The farm ships from September to July, but January and the first half of February are the toughest months, he said. Whether it’s a small sampler box for beginning gardeners or hundreds of pounds to a farmer’s market grower, the seed potatoes have to arrive undamaged.
The direct mail order farm ships about 150,000 to 200,000 pounds of certified organic seed potatoes per year to home gardeners and larger growers. Their 21 varieties include Rose Gold, Red Cloud, Southern Belle, All Blue, Russian Banana Fingerling, King Harry and Prairie Blush.
On Mondays and at midweek, Gerritsen must first determine if the shipment can make it out of Aroostook County. He spends several hours poring over the National Weather Service’s most recent climatological maps, and plots weather projections along U.S. Postal Service and FedEx shipping routes.
“No one else here in Maine has the same need to be so obsessive about the national weather. Most of our competition only ships seed potatoes for a matter of weeks in the spring after the weather has moderated, “ Gerritsen said.
He logs high and low temperatures for northern points like Bangor, Portland, Montpelier, Boston, Hartford, New York City and Buffalo. Those early warning spots can indicate impending cold weather here, he said.
An seed potato order headed south can still freeze somewhere along the way. If they can get it safely out of Aroostook County and headed down the Atlantic seaboard, the rest is easy, but if the south is getting snow it turns colder, Gerritsen said.
Despite weather prediction efforts and shipping big potato orders in double boxes, lined with an inch of foam and marked “Do not freeze,” there can be a few oddball frozen shipments each year, he said.

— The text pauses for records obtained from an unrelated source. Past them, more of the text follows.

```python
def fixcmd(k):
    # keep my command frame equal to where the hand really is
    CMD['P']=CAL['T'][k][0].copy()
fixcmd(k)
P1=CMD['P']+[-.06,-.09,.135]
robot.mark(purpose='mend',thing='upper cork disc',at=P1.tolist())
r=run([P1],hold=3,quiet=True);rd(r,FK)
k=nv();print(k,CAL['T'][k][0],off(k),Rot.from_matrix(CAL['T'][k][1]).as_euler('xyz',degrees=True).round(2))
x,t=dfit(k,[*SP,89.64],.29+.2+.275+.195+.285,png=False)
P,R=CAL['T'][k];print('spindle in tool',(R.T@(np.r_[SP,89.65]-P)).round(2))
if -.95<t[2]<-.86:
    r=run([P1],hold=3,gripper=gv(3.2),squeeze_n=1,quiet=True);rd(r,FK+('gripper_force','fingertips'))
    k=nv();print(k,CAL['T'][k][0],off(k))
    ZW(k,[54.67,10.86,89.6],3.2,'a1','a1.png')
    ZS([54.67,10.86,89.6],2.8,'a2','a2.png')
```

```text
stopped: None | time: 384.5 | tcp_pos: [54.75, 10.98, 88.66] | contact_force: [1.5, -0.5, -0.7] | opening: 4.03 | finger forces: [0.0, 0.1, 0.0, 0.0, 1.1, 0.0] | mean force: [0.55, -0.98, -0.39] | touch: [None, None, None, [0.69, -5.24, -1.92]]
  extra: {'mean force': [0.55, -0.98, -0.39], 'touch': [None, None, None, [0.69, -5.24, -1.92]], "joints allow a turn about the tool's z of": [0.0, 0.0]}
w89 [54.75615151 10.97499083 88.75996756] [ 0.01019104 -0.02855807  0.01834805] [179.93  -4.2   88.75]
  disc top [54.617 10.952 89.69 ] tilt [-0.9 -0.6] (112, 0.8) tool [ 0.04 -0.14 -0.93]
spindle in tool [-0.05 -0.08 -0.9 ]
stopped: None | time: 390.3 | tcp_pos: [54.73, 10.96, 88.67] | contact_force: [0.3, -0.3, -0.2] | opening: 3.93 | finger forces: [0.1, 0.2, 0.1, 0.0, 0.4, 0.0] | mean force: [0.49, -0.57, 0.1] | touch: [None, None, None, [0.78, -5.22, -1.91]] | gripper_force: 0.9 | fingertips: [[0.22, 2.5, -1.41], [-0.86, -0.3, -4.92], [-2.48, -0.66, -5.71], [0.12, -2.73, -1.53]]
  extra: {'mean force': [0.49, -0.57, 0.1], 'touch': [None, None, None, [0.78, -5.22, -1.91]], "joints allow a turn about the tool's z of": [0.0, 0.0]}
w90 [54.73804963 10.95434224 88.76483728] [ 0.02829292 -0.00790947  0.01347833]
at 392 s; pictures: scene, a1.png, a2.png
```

Gerritsen founded Wood Prairie more than 40 years ago. When the farm started mail order 35 years ago, there were times they sent out $1,000 worth of perishable product only to learn the entire batch had frozen in transit.

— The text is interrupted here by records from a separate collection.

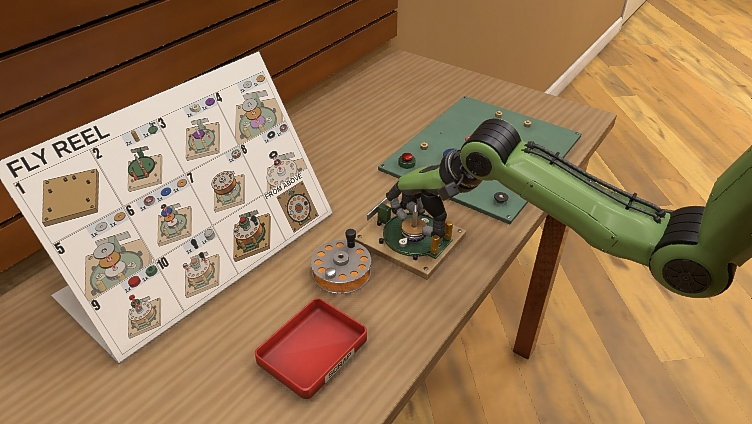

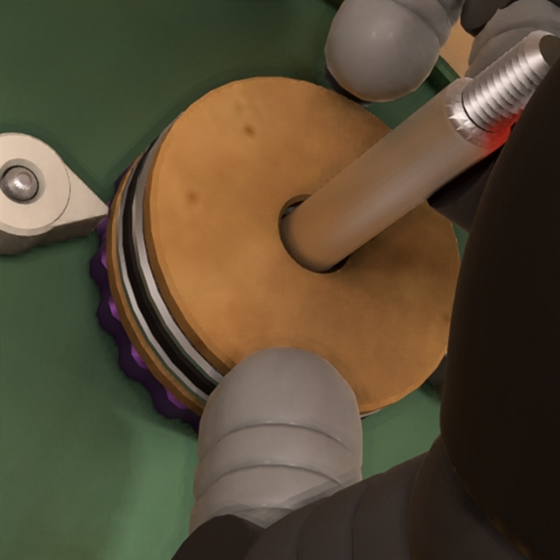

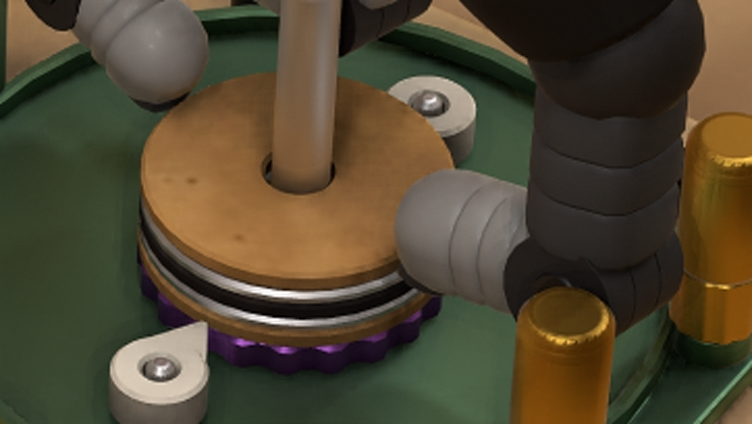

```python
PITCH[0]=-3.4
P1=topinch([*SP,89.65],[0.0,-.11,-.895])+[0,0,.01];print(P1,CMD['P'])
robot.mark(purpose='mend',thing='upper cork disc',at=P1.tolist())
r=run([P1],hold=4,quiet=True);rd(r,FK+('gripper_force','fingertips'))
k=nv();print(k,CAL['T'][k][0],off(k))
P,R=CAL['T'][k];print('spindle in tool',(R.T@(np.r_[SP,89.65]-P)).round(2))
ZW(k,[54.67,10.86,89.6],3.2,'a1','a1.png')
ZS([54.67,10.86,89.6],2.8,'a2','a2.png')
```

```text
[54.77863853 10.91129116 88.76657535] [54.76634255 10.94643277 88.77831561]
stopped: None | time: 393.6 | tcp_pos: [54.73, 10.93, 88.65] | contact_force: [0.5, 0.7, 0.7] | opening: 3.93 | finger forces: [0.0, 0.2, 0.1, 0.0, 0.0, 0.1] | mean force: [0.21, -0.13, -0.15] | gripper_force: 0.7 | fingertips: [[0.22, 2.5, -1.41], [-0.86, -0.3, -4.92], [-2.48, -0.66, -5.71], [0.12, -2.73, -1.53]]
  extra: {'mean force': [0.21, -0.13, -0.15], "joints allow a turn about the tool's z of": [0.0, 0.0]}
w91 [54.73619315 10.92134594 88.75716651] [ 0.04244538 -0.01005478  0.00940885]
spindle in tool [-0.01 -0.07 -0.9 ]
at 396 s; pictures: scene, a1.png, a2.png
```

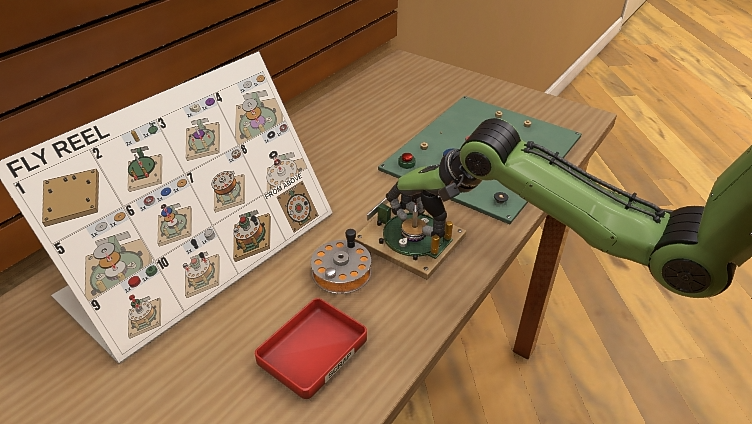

“One cold January, probably 1994, which was the coldest month on record ever in Caribou, we were shut down by cold and unable to ship for four consecutive weeks,” Gerritsen said. “Then it took us another month to catch up again.”

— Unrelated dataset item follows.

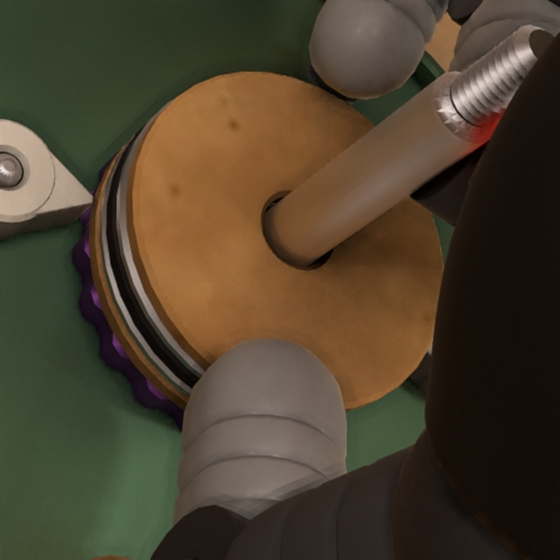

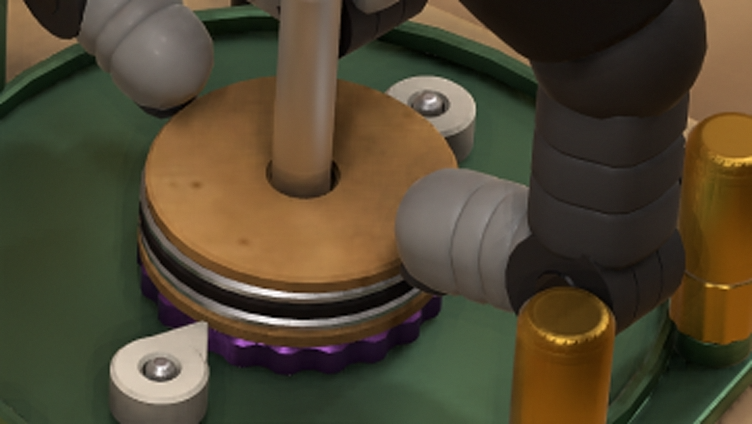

They send out 10 times what they shipped then and have gotten better at deciding when to ship, he said.
Gerritsen calls some states headache states because they are cold destinations. He gives those highest priority. Orders are packed and shipped on an ideal weather day so they reach their destinations before another cold blast hits.
On Monday Gerritsen was looking at a shipment for Kansas. He looked at northernmost cities where temperatures were forecast to be 18 and 21 degrees, but then pointed to a cold weather pattern pushing down with temperatures dropping to 15.
The farm didn’t ship to Kansas. If temperatures drop below 20 degrees at a destination, there is a risk of freezing, he said.
Next week the farm will start shipping scheduled spring orders. The first shipments will go out to Florida and Hawaii, and the following week Alabama, California and Georgia will follow. Every week thereafter a new region opens up, Gerritsen said. Alaska is the last week after Maine on May 1.
Sometimes buyers request specific shipping times.
“When somebody orders and wants their own ship date, we have to accommodate them,” Gerritsen said.